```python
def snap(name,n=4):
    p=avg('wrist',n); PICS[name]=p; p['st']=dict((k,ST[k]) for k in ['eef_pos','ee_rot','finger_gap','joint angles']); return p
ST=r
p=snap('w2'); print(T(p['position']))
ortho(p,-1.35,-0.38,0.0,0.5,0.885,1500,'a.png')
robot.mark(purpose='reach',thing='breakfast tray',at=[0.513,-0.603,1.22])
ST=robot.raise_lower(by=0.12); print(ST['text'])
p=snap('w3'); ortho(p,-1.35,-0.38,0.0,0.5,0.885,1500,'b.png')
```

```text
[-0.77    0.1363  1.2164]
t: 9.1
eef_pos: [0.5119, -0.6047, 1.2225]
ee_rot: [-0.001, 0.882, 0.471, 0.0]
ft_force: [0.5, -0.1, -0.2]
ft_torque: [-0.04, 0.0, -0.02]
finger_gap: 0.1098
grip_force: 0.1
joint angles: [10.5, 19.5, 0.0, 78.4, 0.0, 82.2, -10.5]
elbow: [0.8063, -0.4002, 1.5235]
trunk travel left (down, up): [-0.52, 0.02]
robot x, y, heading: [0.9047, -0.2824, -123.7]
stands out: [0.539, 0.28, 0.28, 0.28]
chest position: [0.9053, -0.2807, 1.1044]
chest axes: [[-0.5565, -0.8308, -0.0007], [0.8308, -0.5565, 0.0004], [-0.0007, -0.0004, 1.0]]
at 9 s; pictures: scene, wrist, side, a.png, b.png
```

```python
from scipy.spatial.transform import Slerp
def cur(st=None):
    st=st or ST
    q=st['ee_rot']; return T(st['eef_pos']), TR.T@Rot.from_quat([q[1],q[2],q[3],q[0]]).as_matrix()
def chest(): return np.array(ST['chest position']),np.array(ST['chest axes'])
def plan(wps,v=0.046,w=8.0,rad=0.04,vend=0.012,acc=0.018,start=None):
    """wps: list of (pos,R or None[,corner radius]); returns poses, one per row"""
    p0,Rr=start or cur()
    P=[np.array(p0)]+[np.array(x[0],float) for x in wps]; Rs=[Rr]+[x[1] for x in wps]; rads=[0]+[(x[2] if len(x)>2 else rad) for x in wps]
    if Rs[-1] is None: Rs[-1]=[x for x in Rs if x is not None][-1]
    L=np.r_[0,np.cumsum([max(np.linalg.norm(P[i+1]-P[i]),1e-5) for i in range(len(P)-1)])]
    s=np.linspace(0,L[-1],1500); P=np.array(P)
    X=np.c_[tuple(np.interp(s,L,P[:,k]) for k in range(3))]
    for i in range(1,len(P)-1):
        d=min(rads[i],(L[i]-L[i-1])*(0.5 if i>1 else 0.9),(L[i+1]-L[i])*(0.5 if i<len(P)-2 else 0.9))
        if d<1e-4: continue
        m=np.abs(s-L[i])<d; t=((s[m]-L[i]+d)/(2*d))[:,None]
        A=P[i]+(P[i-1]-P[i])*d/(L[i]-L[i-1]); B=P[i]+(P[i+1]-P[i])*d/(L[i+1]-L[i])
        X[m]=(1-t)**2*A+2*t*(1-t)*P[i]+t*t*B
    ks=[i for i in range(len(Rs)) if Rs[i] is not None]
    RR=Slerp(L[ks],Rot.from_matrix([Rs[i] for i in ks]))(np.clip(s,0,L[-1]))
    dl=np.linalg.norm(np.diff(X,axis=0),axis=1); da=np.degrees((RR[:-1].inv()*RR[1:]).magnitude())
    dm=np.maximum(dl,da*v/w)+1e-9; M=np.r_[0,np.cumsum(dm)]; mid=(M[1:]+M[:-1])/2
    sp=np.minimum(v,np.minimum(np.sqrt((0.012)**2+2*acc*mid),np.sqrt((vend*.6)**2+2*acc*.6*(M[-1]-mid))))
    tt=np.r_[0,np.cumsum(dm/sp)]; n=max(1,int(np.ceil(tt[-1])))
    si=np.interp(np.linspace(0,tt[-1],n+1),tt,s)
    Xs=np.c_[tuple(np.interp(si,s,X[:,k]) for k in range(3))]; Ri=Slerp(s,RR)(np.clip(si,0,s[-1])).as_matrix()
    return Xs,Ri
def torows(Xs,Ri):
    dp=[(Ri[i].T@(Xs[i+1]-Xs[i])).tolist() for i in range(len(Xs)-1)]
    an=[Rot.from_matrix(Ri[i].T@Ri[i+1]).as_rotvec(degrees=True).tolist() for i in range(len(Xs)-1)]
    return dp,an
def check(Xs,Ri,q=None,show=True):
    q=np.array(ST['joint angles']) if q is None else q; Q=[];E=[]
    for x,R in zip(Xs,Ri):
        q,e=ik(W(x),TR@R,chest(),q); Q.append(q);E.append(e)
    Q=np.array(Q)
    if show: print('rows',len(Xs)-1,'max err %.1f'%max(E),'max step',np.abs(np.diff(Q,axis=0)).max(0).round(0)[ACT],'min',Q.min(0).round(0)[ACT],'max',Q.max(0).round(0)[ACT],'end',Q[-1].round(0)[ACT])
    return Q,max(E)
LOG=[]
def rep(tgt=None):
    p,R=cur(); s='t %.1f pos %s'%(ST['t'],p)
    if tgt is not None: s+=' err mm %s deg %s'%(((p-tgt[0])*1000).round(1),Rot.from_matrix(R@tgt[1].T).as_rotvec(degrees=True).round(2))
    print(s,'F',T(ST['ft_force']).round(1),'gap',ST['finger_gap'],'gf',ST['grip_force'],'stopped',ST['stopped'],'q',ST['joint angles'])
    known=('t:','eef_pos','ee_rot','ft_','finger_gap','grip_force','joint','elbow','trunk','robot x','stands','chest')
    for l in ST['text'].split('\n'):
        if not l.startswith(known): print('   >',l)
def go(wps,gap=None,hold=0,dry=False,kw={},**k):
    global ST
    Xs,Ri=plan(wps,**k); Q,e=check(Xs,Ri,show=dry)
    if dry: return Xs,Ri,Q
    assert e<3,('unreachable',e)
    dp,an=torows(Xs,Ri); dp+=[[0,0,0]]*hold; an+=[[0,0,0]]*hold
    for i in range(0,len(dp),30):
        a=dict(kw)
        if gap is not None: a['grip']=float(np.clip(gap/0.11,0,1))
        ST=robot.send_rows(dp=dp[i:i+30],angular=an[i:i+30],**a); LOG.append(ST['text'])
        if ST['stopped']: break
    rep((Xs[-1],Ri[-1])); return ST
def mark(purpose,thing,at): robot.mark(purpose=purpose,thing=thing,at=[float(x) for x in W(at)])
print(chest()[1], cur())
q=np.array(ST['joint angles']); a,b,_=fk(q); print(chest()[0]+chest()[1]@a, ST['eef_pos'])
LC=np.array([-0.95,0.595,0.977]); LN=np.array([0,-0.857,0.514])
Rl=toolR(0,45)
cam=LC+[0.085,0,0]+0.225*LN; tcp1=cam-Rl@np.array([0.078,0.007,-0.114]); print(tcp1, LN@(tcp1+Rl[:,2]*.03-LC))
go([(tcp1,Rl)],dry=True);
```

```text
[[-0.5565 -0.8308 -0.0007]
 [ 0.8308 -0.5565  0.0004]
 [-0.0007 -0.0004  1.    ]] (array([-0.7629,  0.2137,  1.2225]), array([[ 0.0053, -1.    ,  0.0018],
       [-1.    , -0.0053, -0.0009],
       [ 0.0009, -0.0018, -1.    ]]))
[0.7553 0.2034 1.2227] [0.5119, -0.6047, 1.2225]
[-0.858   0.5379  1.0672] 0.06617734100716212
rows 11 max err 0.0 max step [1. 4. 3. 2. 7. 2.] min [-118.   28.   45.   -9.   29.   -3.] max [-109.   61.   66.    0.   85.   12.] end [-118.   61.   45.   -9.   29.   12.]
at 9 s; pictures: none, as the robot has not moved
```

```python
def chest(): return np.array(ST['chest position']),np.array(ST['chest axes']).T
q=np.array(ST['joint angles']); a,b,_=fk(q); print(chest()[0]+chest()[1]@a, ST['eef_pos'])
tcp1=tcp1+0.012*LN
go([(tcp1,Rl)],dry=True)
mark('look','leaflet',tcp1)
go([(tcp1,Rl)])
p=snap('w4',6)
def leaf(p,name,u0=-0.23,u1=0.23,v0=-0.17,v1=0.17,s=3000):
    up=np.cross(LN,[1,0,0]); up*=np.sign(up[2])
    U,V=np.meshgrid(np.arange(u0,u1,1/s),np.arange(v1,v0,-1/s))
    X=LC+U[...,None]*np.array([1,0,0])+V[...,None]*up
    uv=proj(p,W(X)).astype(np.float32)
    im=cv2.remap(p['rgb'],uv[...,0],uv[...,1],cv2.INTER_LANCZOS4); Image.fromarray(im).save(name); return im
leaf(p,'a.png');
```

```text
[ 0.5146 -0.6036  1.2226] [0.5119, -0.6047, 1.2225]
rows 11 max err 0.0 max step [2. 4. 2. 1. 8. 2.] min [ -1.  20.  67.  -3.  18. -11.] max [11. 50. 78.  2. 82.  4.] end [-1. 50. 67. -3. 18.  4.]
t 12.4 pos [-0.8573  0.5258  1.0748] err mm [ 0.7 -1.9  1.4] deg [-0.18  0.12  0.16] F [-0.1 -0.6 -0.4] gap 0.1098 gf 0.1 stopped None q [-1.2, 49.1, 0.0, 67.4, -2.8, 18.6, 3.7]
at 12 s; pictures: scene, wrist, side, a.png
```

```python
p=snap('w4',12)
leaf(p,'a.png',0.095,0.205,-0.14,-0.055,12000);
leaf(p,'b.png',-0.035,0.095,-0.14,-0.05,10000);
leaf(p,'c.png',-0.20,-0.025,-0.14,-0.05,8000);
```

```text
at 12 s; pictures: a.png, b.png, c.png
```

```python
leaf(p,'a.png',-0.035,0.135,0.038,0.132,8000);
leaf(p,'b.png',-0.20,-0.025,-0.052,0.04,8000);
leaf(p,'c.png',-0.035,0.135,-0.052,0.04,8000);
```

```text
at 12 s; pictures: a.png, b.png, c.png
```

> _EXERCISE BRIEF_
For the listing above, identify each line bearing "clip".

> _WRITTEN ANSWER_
    RR=Slerp(L[ks],Rot.from_matrix([Rs[i] for i in ks]))(np.clip(s,0,L[-1]))
    Xs=np.c_[tuple(np.interp(si,s,X[:,k]) for k in range(3))]; Ri=Slerp(s,RR)(np.clip(si,0,s[-1])).as_matrix()
        if gap is not None: a['grip']=float(np.clip(gap/0.11,0,1))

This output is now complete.